Autores como Clifford Woolf e Mitchell Max enfatizaram, há mais de duas décadas,
a relação da dor com disfunções do sistema nervoso, transcendendo lesões
teciduais. As definições atuais propõem que “agora sabemos que alguns tipos de
dor, embora não estejam associados a lesão tecidual, estão associadas a disfunções
do sistema nervoso”, promovendo o entendimento pautado em uma ampla
conceituação que considera múltiplas possibilidades biológicas (incluindo o sistema
nervoso e cérebro) e influências psicossociais, dentro de um modelo complexo e
multidimensional em saúde, o modelo biopsicossocial. A avaliação por mecanismos
neurofisiológicos (neuropático, nociceptivo e nociplástico) permite abordagens
individualizadas, ultrapassando paradigmas patoanatômicos e cinesiopatológicos.
Ignorar esses mecanismos prejudica a orientação da reabilitação conforme proposto
pelas pesquisas atuais. Uma lacuna entre a geração, divulgação científica e
aplicação clínica surge. Daí a proposta de um recurso educacional inovador: o
QuestionaDor.

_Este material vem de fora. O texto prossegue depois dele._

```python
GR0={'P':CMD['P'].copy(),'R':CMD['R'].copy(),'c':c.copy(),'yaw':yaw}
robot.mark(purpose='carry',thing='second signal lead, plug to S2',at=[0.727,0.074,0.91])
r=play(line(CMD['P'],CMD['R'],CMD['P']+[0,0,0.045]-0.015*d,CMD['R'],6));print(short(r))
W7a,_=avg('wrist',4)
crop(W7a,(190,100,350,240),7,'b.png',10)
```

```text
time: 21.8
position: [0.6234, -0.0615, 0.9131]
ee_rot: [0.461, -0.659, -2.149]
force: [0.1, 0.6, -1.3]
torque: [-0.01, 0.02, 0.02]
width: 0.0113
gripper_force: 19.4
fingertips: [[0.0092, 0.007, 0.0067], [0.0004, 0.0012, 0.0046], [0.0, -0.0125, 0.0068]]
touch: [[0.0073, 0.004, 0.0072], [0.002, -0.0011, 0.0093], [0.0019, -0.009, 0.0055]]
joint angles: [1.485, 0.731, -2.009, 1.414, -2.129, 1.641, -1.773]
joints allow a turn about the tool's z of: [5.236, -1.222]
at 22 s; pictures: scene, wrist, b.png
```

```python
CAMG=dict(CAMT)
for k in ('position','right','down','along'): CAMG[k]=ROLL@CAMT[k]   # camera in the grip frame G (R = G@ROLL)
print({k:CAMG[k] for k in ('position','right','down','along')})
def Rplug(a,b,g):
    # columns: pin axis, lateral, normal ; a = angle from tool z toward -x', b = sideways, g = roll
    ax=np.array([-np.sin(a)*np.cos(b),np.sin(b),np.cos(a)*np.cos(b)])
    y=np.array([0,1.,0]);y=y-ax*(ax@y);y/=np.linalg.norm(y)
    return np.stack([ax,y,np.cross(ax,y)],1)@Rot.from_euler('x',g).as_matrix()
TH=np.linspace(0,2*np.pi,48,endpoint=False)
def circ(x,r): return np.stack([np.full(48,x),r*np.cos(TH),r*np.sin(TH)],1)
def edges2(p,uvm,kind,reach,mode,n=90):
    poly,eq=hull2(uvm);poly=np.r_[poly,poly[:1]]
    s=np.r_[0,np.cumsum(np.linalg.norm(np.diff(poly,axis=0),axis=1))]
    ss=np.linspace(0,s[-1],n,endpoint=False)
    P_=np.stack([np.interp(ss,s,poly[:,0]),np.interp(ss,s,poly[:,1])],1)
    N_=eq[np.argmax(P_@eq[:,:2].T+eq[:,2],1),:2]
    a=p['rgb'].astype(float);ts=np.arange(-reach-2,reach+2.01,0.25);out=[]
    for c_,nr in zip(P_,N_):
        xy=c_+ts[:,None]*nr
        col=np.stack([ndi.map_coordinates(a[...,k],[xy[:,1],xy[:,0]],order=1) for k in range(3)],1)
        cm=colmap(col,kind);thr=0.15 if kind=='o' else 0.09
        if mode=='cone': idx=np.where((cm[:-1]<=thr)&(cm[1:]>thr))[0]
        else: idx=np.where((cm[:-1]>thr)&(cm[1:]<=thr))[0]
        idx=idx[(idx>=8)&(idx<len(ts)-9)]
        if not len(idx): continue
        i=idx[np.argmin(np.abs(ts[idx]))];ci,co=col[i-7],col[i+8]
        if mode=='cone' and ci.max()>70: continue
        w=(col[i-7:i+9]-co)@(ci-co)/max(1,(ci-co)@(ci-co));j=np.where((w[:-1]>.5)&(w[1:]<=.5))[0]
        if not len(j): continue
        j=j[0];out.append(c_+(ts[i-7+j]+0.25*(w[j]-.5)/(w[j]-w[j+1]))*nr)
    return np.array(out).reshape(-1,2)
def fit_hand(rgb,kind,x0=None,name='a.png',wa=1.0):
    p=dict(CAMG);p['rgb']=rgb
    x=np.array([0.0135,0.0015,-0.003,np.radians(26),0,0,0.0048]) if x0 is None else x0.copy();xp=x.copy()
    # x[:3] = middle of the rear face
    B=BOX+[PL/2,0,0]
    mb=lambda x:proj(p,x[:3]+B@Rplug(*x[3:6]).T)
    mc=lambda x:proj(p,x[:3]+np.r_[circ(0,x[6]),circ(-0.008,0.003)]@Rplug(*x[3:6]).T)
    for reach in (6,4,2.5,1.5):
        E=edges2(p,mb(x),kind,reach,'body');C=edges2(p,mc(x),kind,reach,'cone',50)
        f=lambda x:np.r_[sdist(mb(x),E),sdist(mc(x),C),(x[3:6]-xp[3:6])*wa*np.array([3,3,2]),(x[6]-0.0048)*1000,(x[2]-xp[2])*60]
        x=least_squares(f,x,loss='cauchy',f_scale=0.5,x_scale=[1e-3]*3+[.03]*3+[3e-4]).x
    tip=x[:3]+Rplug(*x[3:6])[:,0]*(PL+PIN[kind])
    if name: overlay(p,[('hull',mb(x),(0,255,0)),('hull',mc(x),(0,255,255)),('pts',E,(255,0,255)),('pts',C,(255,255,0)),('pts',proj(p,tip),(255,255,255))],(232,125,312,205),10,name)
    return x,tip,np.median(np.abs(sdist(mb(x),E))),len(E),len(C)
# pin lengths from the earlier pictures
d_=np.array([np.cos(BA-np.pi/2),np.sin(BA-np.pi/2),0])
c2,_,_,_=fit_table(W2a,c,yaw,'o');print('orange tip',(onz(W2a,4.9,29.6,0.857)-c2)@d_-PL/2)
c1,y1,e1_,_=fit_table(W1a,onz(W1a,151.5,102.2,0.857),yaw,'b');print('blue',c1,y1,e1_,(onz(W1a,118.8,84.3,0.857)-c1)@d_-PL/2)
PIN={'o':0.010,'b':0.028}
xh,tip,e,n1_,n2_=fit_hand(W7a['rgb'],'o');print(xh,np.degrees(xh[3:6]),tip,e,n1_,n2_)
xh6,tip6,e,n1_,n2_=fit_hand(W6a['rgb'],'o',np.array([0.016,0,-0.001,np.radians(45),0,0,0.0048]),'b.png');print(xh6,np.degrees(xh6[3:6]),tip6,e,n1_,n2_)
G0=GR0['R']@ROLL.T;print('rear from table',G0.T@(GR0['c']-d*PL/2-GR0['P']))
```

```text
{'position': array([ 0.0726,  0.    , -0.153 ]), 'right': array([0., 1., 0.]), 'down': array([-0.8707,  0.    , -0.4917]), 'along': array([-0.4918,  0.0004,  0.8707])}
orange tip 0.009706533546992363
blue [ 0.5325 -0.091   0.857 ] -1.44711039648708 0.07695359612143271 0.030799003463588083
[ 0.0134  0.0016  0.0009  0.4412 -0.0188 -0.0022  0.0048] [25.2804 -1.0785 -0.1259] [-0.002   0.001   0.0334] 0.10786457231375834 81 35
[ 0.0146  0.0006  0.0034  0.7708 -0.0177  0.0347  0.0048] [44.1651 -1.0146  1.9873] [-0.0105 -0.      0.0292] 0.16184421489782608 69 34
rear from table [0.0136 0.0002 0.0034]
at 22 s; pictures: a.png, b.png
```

Trata-se de um jogo interativo, destinado a alunos de fisioterapia do
último ano, visando aprofundar o estudo das evidências atuais sobre dor de maneira
envolvente e lúdica. O estudo é exploratório e quali-quantitativo, visando alunos de
Fisioterapia no último período de uma instituição no interior do Rio de Janeiro.
Espera-se que esses participantes adquirirão maior habilidade diagnóstica e
prognóstica ao ingressarem no mercado de trabalho, favorecendo a adesão aos
tratamentos. O produto educacional busca aliviar dificuldades na compreensão dos
mecanismos neurofisiológicos da dor, aumentando a confiança e precisão dos
futuros fisioterapeutas em sua abordagem com essa condição.